Anyroad, sorry for moi using some rude words, I'm just gagging for those fake people, or should I say famewhores. K, I'm done. If you're actually reading this, I might give you a virtual hug from here. Now you may leave rotten here over my madness, go on with your life, and Bob's your uncle.
Mar 8, 2012
Blame the potato hormones
It's been months since I last posted here. And now I come to write this tiny little story of mine. Today at my English course, we were playing '20 Questions'. You know that game-where everyone is allowed to ask someone everything in total of 20 questions-since most of my friends are missing class due to their exams. The game went well, until it was my role to ask my teacher a question. And the question just popped out of my mind. I was like 'Are you married, Sir?' .Well technically, I've clearly known that he IS married since the ring always dazzles my eyes, but making sure won't hurt, aight? Then he was like 'Oh yes of course I am' And i was like "Is she a native of Indonesia? Or...?" And again he was like 'Aww yes she's Indonesian' and there came a hint of pink tint on his face. Yes, goddamnit he's blushing. That's it. That's the point where my heart broke into million piecesT______T
Oh before I go further about my pitiness, I'll let you know about my crazy obsession over foreigner, or so-called white guy. I don't know why or how I adore them with every fiber of my being. It was like when I see them, I feel like am about to explode. Yeah, that's how pathetic I am. PROBLEM IS: Being my really awkward self, it's almost not likely to speak with them. Goddamn, I can't even keep up on a conversation. Yes, my teacher is a white guy, and there's no need to explain why it happens to be 40-year-old-married-man(i might wanna add hot:p but that'll sound psycho-_-) whom I fancy.

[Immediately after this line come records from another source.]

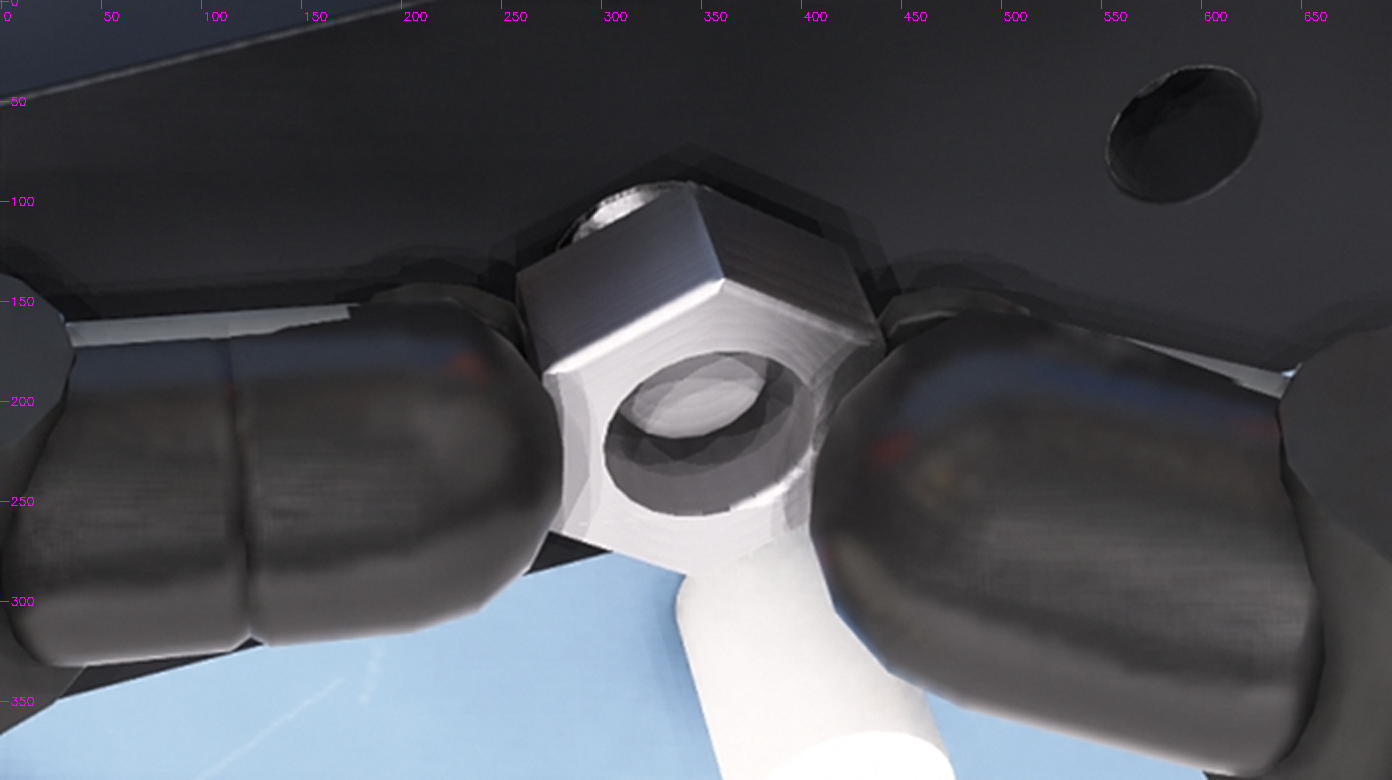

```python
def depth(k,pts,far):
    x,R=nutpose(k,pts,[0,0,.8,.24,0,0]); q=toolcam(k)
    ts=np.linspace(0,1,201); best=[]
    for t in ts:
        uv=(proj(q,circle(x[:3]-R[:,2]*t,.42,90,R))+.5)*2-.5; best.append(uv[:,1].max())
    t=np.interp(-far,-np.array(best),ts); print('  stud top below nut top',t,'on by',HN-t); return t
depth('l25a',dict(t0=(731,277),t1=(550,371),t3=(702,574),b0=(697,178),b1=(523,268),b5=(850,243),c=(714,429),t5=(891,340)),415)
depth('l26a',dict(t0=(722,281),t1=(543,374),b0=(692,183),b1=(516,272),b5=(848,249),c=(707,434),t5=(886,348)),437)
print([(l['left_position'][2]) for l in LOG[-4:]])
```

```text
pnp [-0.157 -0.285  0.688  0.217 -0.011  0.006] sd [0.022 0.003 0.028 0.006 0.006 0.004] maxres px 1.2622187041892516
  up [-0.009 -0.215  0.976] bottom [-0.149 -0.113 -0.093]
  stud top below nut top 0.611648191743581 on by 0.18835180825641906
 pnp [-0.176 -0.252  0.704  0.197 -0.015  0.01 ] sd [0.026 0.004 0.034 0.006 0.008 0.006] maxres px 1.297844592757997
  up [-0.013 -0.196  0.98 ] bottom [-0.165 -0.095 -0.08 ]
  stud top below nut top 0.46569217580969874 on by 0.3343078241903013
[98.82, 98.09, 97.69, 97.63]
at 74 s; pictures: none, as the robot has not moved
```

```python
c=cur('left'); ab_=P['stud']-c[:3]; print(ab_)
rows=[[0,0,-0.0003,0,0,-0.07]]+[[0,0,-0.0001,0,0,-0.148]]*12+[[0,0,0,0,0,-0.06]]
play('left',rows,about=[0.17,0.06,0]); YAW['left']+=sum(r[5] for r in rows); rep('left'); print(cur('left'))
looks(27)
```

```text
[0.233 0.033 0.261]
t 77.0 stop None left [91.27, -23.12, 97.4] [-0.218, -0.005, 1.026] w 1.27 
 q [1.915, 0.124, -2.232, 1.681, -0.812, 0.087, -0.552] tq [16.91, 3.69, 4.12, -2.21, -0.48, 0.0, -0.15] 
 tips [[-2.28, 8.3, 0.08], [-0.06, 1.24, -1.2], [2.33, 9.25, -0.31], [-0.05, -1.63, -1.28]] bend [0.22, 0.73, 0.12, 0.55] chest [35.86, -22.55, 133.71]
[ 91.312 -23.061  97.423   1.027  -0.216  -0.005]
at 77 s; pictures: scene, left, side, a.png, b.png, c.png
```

Whoooopppp and there's one more. After I thought about stuffs, I just realized that I almost only fall for the older guy. Not just older, but MUCH older guy. I don't know what's wrong with me, or maybe I'll just blame the hormones for this. Like WHY CAN'T I HAVE MORE INTENTIONS TOWARDS PEERS?(۳ ˚Д˚)۳ If only, life would be so much simpler. Well in fact. i DO fall for a guy....guess who he is?......*insertdrumrollhere*......Neville Longbottom. Yea, you heard that right. The nerd, yet brave guy from Harry Potter. And it's a friggin fictional character. And once again, i'll declare THAT'S HOW PATHETIC I AM. I guess I might be destined to end up as a forever alone potato. An awkward one...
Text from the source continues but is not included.